Tissue Regeneration Research Turns to Salamander Genome For Clues
Connie K. Ho for redOrbit.com – Your Universe Online
Researchers from the Salk Institute recently studied the regeneration of new limbs in salamanders and believe that the findings could be useful in studies on regenerative medicine for humans.
The scientists published two different studies on the Mexican axolotl, a species of aquatic salamander that has lizard-like characteristics. They found that the salamanders needed more than just the activation of genes in order to jumpstart the limb-regeneration process.
The team looked at several so-called “jumping genes” and determined that they had to be repressed, otherwise they would migrate around in the genomes of cells in the tissue that was to become the new limb, thus interfering with the regeneration process.
Jumping genes – also known as transposable elements (TEs) – are sequences of DNA that can be “cut and pasted” or “copy and pasted” to other parts of an organisms genome.
“What our work suggests is that jumping genes would be an issue in any situation where you wanted to turn on regeneration,” explained senior author Tony Hunter, a professor in the Molecular and Cell Biology Laboratory and director of the Salk Institute Cancer Center, in a prepared statement.
In the study, the researchers discovered that two proteins called piwi-like 1 (PL1) and piwi-like 2 (PL2) were able to help halt the movement of the jumping genes in the tadpole-like form of the salamander.
“As complex as it already seems, it might seem a hopeless task to try to regenerate a limb or body part in humans, especially since we don’t know if humans even have all the genes necessary for regeneration,” continued Hunter in the statement.
“For this reason, it is important to understand how regeneration works at a molecular level in a vertebrate that can regenerate as a first step. What we learn may eventually lead to new methods for treating human conditions, such as wound healing and regeneration of simple tissues.”
The scientists worked together to characterize the transcriptional fingerprint taken from the earlier periods of axolotl regeneration and focused specifically on their blastema, a structure that develops at the stump of the limb that is to be regenerated.

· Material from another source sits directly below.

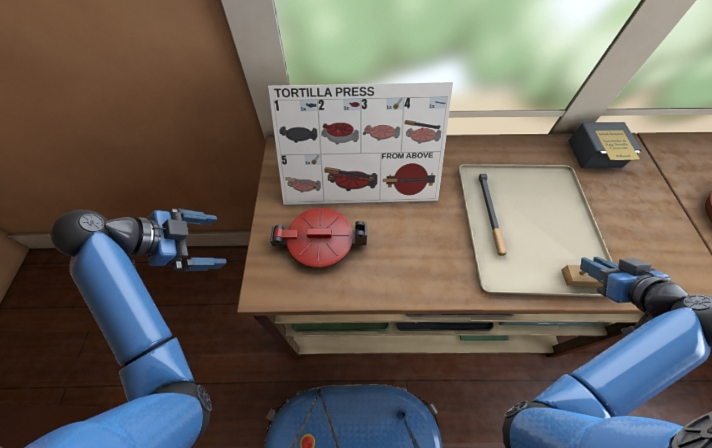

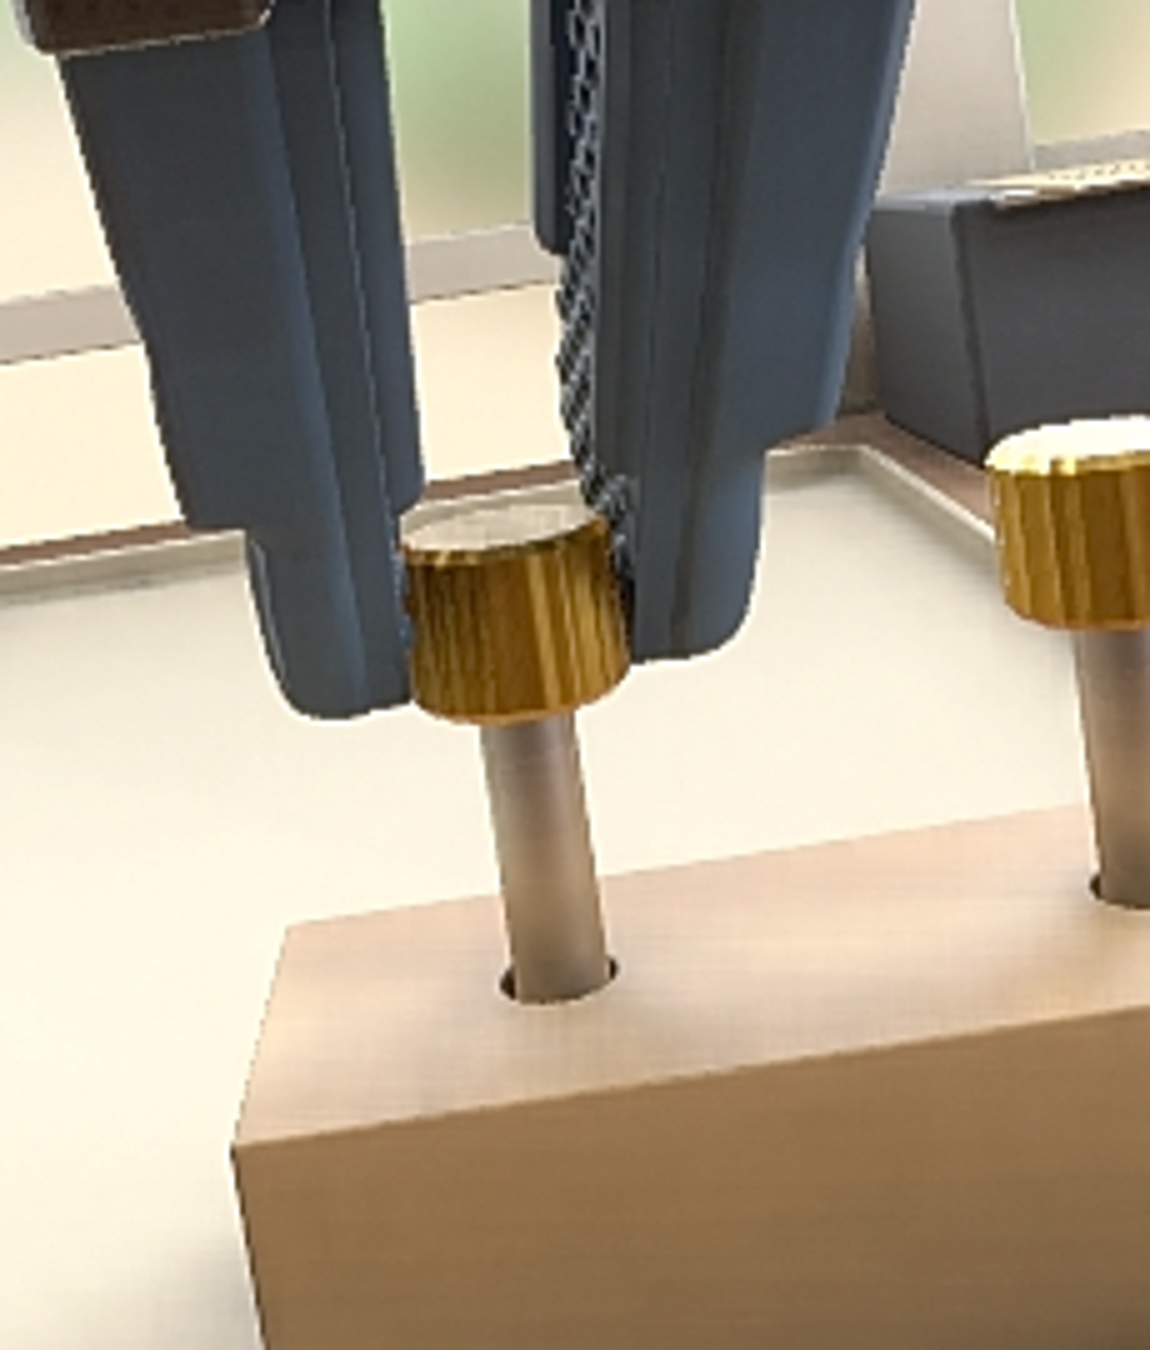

By studying the formation of blastema, the team of investigators was able to identify transcriptional activation at some genes, a process that for most animals only takes place in germline cells like sperm or eggs. The findings showed that there was cellular reprogramming of differentiated cells occurring in the animal.
The study published in Development, Growth & Differentiation looked at the long interspersed nucleotide element-1 (LINE-1) retrotransposon. LINE-1 elements are related to early vertebrate evolution and are pieces of DNA that copy in two stages, once from DNA to RNA by transcription and again from RNA to DNA by reverse transcription.
The copies of the DNA are then inserted into the cell’s genome. The LINE-1 retrotransposons were found to be continuously jumping. A past study from the Salk Institute also found that the LINE-1 elements will move during neuronal development and could possibly program the identities of individual neurons.
“Most of these copies appear to be ‘junk’ DNA, because they are defective and can never jump again,” commented Hunter in the statement.
In the study, PL1 and PL2 were found to switch off the transcription of repeat elements like LINE-1.
“The idea is that in the development of germ cells, you definitely don’t want these things hopping around,” noted Hunter in the statement. “The mobilization of these jumping genes can introduce harmful genomic rearrangements or even abort the regeneration process.”
When the researchers inhibited PL1 and PL2 activity, they saw that the rate of regeneration was slower.
“The need to switch on one set of genes to stop other genes from jumping just illustrates how amazingly difficult it would be to regenerate something as complex as a limb in humans,” concluded Hunter in the statement. “But that doesn’t mean we won’t learn valuable lessons about how to treat degenerative diseases.”